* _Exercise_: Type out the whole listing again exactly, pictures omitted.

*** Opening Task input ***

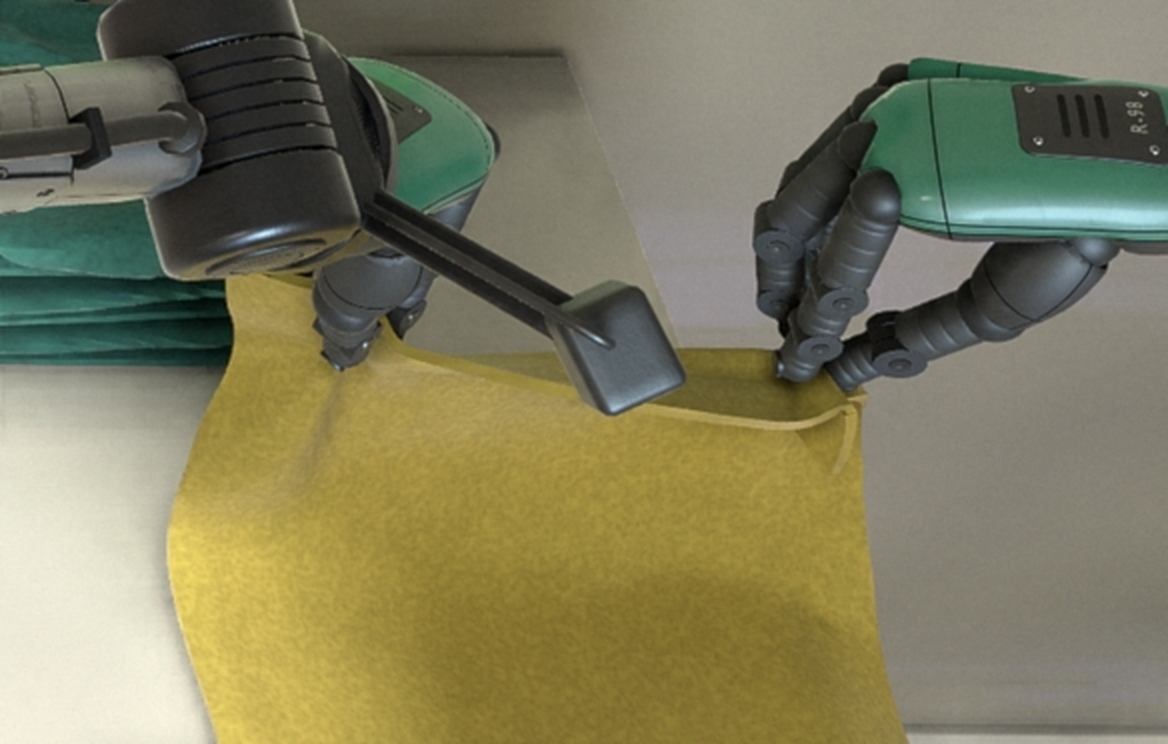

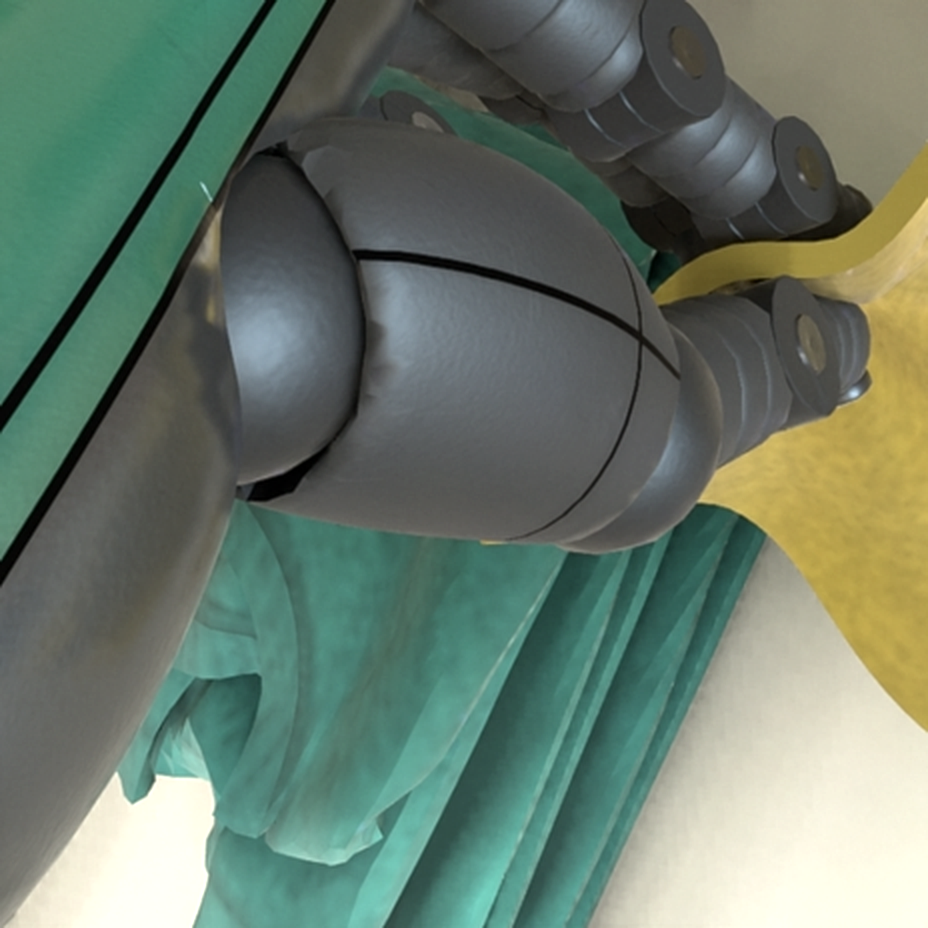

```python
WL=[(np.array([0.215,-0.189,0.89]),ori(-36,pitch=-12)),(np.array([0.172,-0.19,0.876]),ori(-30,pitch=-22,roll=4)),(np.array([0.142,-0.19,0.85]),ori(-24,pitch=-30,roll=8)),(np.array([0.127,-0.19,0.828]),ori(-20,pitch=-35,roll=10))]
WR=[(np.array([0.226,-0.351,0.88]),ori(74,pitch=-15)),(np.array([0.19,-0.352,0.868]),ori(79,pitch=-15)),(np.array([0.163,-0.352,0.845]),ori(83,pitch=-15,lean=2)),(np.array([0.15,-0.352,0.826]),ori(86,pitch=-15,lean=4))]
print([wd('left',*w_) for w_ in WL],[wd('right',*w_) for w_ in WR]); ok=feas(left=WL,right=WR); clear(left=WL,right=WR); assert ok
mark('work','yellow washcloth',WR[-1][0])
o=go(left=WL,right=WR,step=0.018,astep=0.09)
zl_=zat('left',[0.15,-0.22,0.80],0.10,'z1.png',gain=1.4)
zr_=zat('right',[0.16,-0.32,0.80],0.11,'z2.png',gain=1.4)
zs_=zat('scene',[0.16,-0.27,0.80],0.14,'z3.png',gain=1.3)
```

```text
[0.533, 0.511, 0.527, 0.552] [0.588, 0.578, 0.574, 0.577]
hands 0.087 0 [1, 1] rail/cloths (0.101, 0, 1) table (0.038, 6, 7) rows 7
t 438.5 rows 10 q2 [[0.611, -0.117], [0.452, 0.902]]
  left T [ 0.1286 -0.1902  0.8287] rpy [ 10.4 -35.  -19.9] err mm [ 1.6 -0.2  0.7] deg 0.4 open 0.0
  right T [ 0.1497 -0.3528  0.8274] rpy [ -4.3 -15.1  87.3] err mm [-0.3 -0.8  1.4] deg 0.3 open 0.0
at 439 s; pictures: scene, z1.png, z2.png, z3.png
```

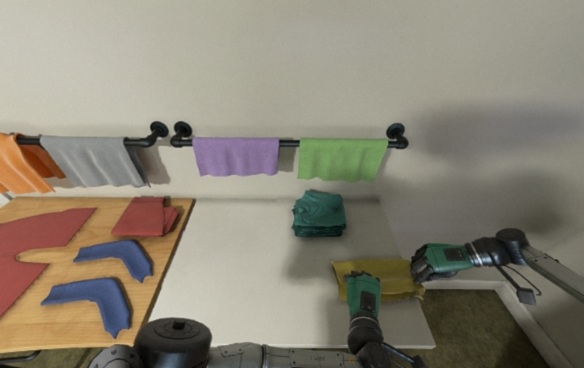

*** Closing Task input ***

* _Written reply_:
```python
WL=[(np.array([0.215,-0.189,0.89]),ori(-36,pitch=-12)),(np.array([0.172,-0.19,0.876]),ori(-30,pitch=-22,roll=4)),(np.array([0.142,-0.19,0.85]),ori(-24,pitch=-30,roll=8)),(np.array([0.127,-0.19,0.828]),ori(-20,pitch=-35,roll=10))]
WR=[(np.array([0.226,-0.351,0.88]),ori(74,pitch=-15)),(np.array([0.19,-0.352,0.868]),ori(79,pitch=-15)),(np.array([0.163,-0.352,0.845]),ori(83,pitch=-15,lean=2)),(np.array([0.15,-0.352,0.826]),ori(86,pitch=-15,lean=4))]
print([wd('left',*w_) for w_ in WL],[wd('right',*w_) for w_ in WR]); ok=feas(left=WL,right=WR); clear(left=WL,right=WR); assert ok
mark('work','yellow washcloth',WR[-1][0])
o=go(left=WL,right=WR,step=0.018,astep=0.09)
zl_=zat('left',[0.15,-0.22,0.80],0.10,'z1.png',gain=1.4)
zr_=zat('right',[0.16,-0.32,0.80],0.11,'z2.png',gain=1.4)
zs_=zat('scene',[0.16,-0.27,0.80],0.14,'z3.png',gain=1.3)
```

```text
[0.533, 0.511, 0.527, 0.552] [0.588, 0.578, 0.574, 0.577]
hands 0.087 0 [1, 1] rail/cloths (0.101, 0, 1) table (0.038, 6, 7) rows 7
t 438.5 rows 10 q2 [[0.611, -0.117], [0.452, 0.902]]
  left T [ 0.1286 -0.1902  0.8287] rpy [ 10.4 -35.  -19.9] err mm [ 1.6 -0.2  0.7] deg 0.4 open 0.0
  right T [ 0.1497 -0.3528  0.8274] rpy [ -4.3 -15.1  87.3] err mm [-0.3 -0.8  1.4] deg 0.3 open 0.0
at 439 s; pictures: scene, z1.png, z2.png, z3.png
```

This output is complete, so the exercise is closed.